But it was not just his size, the demoniac expression in his sunken eyes, nor his raging fury, which caused him to tremble in every limb, that had Miss Morgan cowering against the table. Rather it was the double-barrelled shotgun which he pointed in our direction as he demanded of his daughter in slurred stentorian tones, “Gloria, what is the meaning of this? Who are these gentlemen who have left their carriage down on the road and slunk up here like thieves intent on burgling us?”

“Father.” I admired her for the way in which she regained her composure and spoke with a voice that had only the slightest tremor in it. “This is Mr Sherlock Holmes and his colleague, Doctor Watson.”

“Sherlock Holmes!” The name was uttered in a whisper which embodied both shock and anger, accompanied by an intake of breath. His gaze fastened on my companion and those cheeks became darker still. “I have heard of you, Mr Holmes. Holmes, the meddler, Scotland Yard’s errand boy! What brings you here? How dare you set foot in my house uninvited!”

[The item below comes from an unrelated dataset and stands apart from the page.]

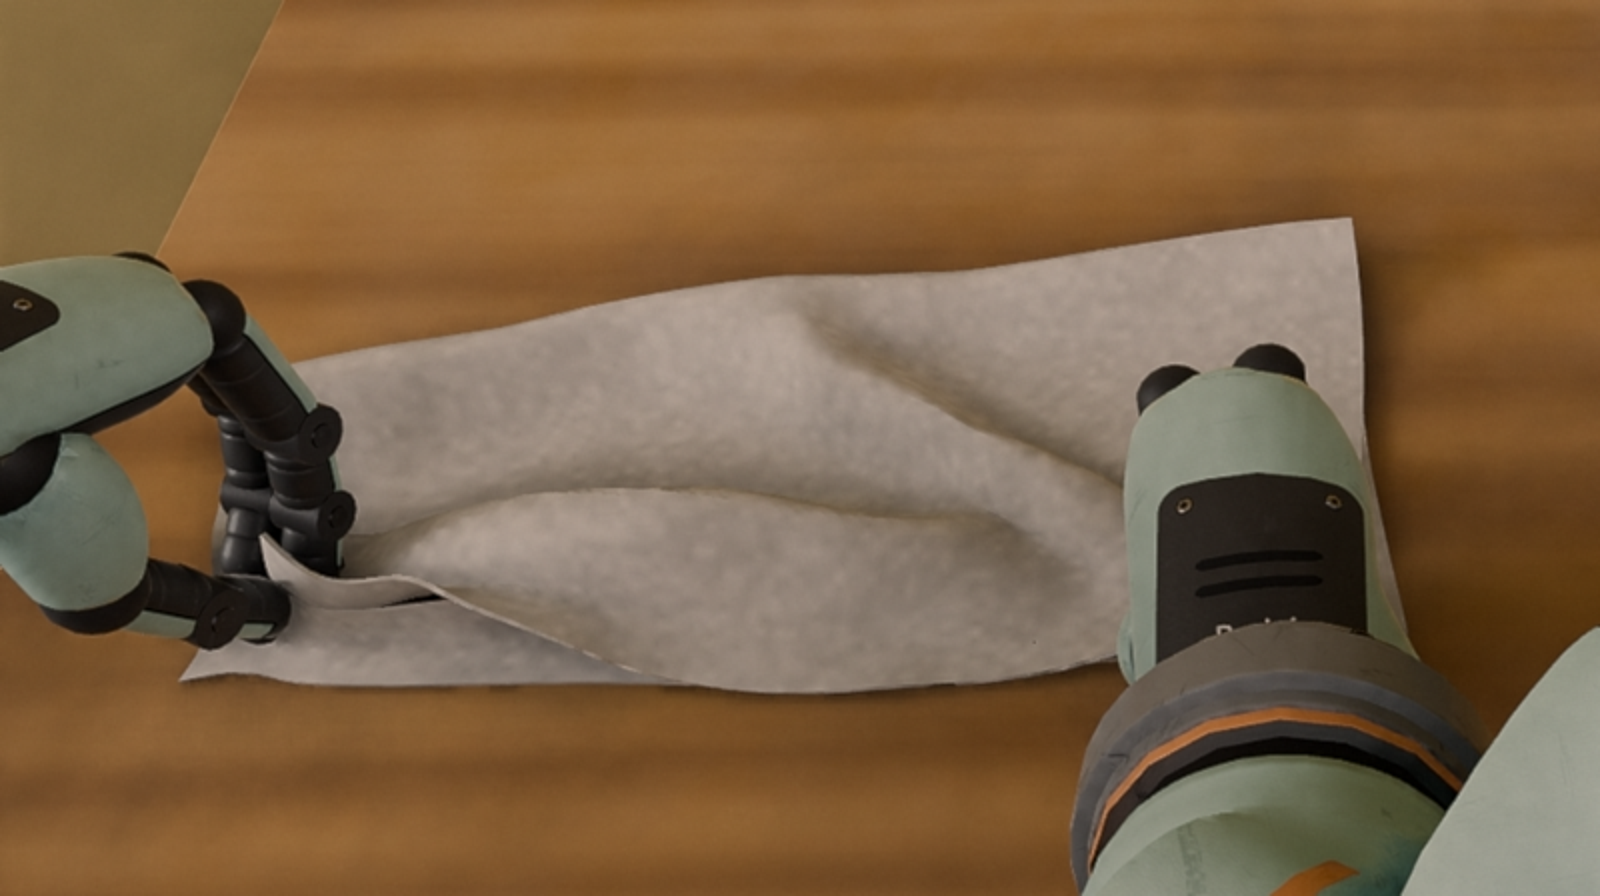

“I invited Mr Holmes, Father”, Gloria Morgan spoke coolly and looked even more radiant in her moment of defiance.

“Leave my house at once!” The gun barrels swung round and came to a halt, trained upon Holmes, “or I shall summon the local constabulary and have you arrested. Nobody sets foot in Winchcombe Hall except at my invitation!”

“I rather think that it will snow again before nightfall,” Sherlock Holmes remarked as though he was totally unaware of the gun which threatened him.

“Get out!”

“Perhaps,” Holmes continued, undeterred, “you would be good enough to summon your local constabulary, after all, Squire Morgan, so that I may present my recent findings to them. I am now able to reveal the manner in which you murdered your wife two nights ago.”

Morgan might have been a statue, frozen into immobility, the gun extended, one-handed, forefinger curled around the front trigger. My own hand crept into the pocket of my overcoat, gripped the butt of my revolver, my thumb easing back the hammer slowly so that the cocking action would not click and reveal that I was armed. Indeed, I would have shot Royston Morgan through my pocket except that I feared that the impact of the striking bullet might cause the shotgun to detonate and blast Holmes at point blank range. That was the only reason why I did not shoot this fiend down in cold blood.

“This is preposterous!” Morgan’s lips moved at last, his denial an unconvincing whine. “My dear wife died of lockjaw, caused, doubtless, by some wound whilst going about her horticultural interests.”

“No.” Holmes’s gaze never wavered, not so much as a hint of fear did he show in the face of that scattergun. “There is no such wound upon your wife’s body, my medical colleague has already checked and informs me, with authority, that she did not die from tetanus. Rather, she died from strychnine poisoning, which is both sudden and terrible, a tiny amount of the substance, which is odourless, proving fatal. You procured the poison from Randall, your gamekeeper, for the supposed purpose of poisoning moles but instead you used it to murder your unsuspecting wife.”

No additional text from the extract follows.